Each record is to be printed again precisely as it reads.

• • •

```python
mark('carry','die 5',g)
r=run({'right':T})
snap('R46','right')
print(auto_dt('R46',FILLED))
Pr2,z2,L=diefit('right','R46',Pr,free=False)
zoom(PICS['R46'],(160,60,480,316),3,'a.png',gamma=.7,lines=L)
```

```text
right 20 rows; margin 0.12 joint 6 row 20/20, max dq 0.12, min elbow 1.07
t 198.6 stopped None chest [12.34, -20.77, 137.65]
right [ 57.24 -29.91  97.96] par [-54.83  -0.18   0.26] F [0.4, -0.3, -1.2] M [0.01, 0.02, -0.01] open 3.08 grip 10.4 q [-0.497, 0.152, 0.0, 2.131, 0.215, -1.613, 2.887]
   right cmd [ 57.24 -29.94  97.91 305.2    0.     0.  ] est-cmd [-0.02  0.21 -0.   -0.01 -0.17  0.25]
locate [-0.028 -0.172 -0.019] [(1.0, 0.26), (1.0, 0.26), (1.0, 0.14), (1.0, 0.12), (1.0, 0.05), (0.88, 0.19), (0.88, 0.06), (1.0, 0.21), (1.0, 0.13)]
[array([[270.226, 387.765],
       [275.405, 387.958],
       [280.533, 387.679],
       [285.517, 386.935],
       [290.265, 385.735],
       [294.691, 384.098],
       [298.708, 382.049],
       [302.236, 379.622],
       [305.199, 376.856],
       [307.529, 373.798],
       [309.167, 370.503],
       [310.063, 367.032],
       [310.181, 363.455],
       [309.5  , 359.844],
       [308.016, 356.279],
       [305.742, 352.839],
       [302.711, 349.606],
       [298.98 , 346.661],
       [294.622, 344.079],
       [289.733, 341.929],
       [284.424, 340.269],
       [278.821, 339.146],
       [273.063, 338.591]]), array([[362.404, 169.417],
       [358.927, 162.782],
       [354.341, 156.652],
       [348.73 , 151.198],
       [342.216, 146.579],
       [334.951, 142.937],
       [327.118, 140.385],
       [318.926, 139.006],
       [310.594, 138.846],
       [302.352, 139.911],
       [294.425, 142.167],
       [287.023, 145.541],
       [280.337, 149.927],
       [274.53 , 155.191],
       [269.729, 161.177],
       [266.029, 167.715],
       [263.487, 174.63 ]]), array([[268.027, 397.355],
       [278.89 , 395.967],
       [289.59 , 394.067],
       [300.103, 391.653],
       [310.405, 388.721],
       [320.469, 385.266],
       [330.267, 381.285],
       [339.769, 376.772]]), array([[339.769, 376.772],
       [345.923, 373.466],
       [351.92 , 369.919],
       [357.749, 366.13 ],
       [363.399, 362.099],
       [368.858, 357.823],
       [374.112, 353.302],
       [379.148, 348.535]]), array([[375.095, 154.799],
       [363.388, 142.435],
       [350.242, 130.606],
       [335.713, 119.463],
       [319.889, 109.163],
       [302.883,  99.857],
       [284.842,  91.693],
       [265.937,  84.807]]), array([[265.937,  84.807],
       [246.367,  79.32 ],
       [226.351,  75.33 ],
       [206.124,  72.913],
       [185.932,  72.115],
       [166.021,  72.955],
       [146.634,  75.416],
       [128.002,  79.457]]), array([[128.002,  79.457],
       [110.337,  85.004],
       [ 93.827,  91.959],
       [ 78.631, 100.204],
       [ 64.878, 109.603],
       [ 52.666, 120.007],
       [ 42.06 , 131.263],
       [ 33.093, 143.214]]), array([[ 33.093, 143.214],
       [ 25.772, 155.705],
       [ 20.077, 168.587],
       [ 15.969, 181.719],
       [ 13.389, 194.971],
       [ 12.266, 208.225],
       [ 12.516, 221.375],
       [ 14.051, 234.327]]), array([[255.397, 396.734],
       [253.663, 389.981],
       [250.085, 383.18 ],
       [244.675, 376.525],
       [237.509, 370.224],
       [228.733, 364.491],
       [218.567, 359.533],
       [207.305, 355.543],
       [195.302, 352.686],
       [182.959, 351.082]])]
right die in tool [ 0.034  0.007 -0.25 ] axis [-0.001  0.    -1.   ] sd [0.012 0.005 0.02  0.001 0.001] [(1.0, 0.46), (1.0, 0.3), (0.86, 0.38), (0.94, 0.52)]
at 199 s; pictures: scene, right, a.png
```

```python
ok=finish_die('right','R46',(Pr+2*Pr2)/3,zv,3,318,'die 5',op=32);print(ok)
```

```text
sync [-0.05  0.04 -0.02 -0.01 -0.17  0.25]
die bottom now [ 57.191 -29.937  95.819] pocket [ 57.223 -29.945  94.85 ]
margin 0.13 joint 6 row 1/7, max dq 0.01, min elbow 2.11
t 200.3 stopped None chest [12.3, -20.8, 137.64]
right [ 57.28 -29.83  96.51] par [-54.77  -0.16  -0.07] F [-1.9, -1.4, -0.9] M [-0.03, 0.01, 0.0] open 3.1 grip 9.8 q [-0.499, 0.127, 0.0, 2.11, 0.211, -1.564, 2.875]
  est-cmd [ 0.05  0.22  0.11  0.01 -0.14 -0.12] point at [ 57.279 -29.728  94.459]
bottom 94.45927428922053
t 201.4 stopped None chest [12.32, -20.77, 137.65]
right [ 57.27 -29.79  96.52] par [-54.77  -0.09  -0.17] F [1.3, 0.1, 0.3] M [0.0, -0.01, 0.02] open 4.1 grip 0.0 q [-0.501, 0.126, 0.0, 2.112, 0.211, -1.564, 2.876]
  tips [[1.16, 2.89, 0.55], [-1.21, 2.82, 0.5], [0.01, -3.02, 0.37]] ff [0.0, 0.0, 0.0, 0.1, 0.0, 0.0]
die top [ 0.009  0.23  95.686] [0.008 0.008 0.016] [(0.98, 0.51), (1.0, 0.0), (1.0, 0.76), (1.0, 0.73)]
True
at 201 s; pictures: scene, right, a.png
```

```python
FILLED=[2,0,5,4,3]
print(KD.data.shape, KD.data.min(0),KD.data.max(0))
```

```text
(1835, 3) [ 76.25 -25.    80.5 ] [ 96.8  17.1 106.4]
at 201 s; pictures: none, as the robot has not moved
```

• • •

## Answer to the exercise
```python
mark('carry','die 5',g)
r=run({'right':T})
snap('R46','right')
print(auto_dt('R46',FILLED))
Pr2,z2,L=diefit('right','R46',Pr,free=False)
zoom(PICS['R46'],(160,60,480,316),3,'a.png',gamma=.7,lines=L)
```

```text
right 20 rows; margin 0.12 joint 6 row 20/20, max dq 0.12, min elbow 1.07
t 198.6 stopped None chest [12.34, -20.77, 137.65]
right [ 57.24 -29.91  97.96] par [-54.83  -0.18   0.26] F [0.4, -0.3, -1.2] M [0.01, 0.02, -0.01] open 3.08 grip 10.4 q [-0.497, 0.152, 0.0, 2.131, 0.215, -1.613, 2.887]
   right cmd [ 57.24 -29.94  97.91 305.2    0.     0.  ] est-cmd [-0.02  0.21 -0.   -0.01 -0.17  0.25]
locate [-0.028 -0.172 -0.019] [(1.0, 0.26), (1.0, 0.26), (1.0, 0.14), (1.0, 0.12), (1.0, 0.05), (0.88, 0.19), (0.88, 0.06), (1.0, 0.21), (1.0, 0.13)]
[array([[270.226, 387.765],
       [275.405, 387.958],
       [280.533, 387.679],
       [285.517, 386.935],
       [290.265, 385.735],
       [294.691, 384.098],
       [298.708, 382.049],
       [302.236, 379.622],
       [305.199, 376.856],
       [307.529, 373.798],
       [309.167, 370.503],
       [310.063, 367.032],
       [310.181, 363.455],
       [309.5  , 359.844],
       [308.016, 356.279],
       [305.742, 352.839],
       [302.711, 349.606],
       [298.98 , 346.661],
       [294.622, 344.079],
       [289.733, 341.929],
       [284.424, 340.269],
       [278.821, 339.146],
       [273.063, 338.591]]), array([[362.404, 169.417],
       [358.927, 162.782],
       [354.341, 156.652],
       [348.73 , 151.198],
       [342.216, 146.579],
       [334.951, 142.937],
       [327.118, 140.385],
       [318.926, 139.006],
       [310.594, 138.846],
       [302.352, 139.911],
       [294.425, 142.167],
       [287.023, 145.541],
       [280.337, 149.927],
       [274.53 , 155.191],
       [269.729, 161.177],
       [266.029, 167.715],
       [263.487, 174.63 ]]), array([[268.027, 397.355],
       [278.89 , 395.967],
       [289.59 , 394.067],
       [300.103, 391.653],
       [310.405, 388.721],
       [320.469, 385.266],
       [330.267, 381.285],
       [339.769, 376.772]]), array([[339.769, 376.772],
       [345.923, 373.466],
       [351.92 , 369.919],
       [357.749, 366.13 ],
       [363.399, 362.099],
       [368.858, 357.823],
       [374.112, 353.302],
       [379.148, 348.535]]), array([[375.095, 154.799],
       [363.388, 142.435],
       [350.242, 130.606],
       [335.713, 119.463],
       [319.889, 109.163],
       [302.883,  99.857],
       [284.842,  91.693],
       [265.937,  84.807]]), array([[265.937,  84.807],
       [246.367,  79.32 ],
       [226.351,  75.33 ],
       [206.124,  72.913],
       [185.932,  72.115],
       [166.021,  72.955],
       [146.634,  75.416],
       [128.002,  79.457]]), array([[128.002,  79.457],
       [110.337,  85.004],
       [ 93.827,  91.959],
       [ 78.631, 100.204],
       [ 64.878, 109.603],
       [ 52.666, 120.007],
       [ 42.06 , 131.263],
       [ 33.093, 143.214]]), array([[ 33.093, 143.214],
       [ 25.772, 155.705],
       [ 20.077, 168.587],
       [ 15.969, 181.719],
       [ 13.389, 194.971],
       [ 12.266, 208.225],
       [ 12.516, 221.375],
       [ 14.051, 234.327]]), array([[255.397, 396.734],
       [253.663, 389.981],
       [250.085, 383.18 ],
       [244.675, 376.525],
       [237.509, 370.224],
       [228.733, 364.491],
       [218.567, 359.533],
       [207.305, 355.543],
       [195.302, 352.686],
       [182.959, 351.082]])]
right die in tool [ 0.034  0.007 -0.25 ] axis [-0.001  0.    -1.   ] sd [0.012 0.005 0.02  0.001 0.001] [(1.0, 0.46), (1.0, 0.3), (0.86, 0.38), (0.94, 0.52)]
at 199 s; pictures: scene, right, a.png
```

```python
ok=finish_die('right','R46',(Pr+2*Pr2)/3,zv,3,318,'die 5',op=32);print(ok)
```

```text
sync [-0.05  0.04 -0.02 -0.01 -0.17  0.25]
die bottom now [ 57.191 -29.937  95.819] pocket [ 57.223 -29.945  94.85 ]
margin 0.13 joint 6 row 1/7, max dq 0.01, min elbow 2.11
t 200.3 stopped None chest [12.3, -20.8, 137.64]
right [ 57.28 -29.83  96.51] par [-54.77  -0.16  -0.07] F [-1.9, -1.4, -0.9] M [-0.03, 0.01, 0.0] open 3.1 grip 9.8 q [-0.499, 0.127, 0.0, 2.11, 0.211, -1.564, 2.875]
  est-cmd [ 0.05  0.22  0.11  0.01 -0.14 -0.12] point at [ 57.279 -29.728  94.459]
bottom 94.45927428922053
t 201.4 stopped None chest [12.32, -20.77, 137.65]
right [ 57.27 -29.79  96.52] par [-54.77  -0.09  -0.17] F [1.3, 0.1, 0.3] M [0.0, -0.01, 0.02] open 4.1 grip 0.0 q [-0.501, 0.126, 0.0, 2.112, 0.211, -1.564, 2.876]
  tips [[1.16, 2.89, 0.55], [-1.21, 2.82, 0.5], [0.01, -3.02, 0.37]] ff [0.0, 0.0, 0.0, 0.1, 0.0, 0.0]
die top [ 0.009  0.23  95.686] [0.008 0.008 0.016] [(0.98, 0.51), (1.0, 0.0), (1.0, 0.76), (1.0, 0.73)]
True
at 201 s; pictures: scene, right, a.png
```

```python
FILLED=[2,0,5,4,3]
print(KD.data.shape, KD.data.min(0),KD.data.max(0))
```

```text
(1835, 3) [ 76.25 -25.    80.5 ] [ 96.8  17.1 106.4]
at 201 s; pictures: none, as the robot has not moved
```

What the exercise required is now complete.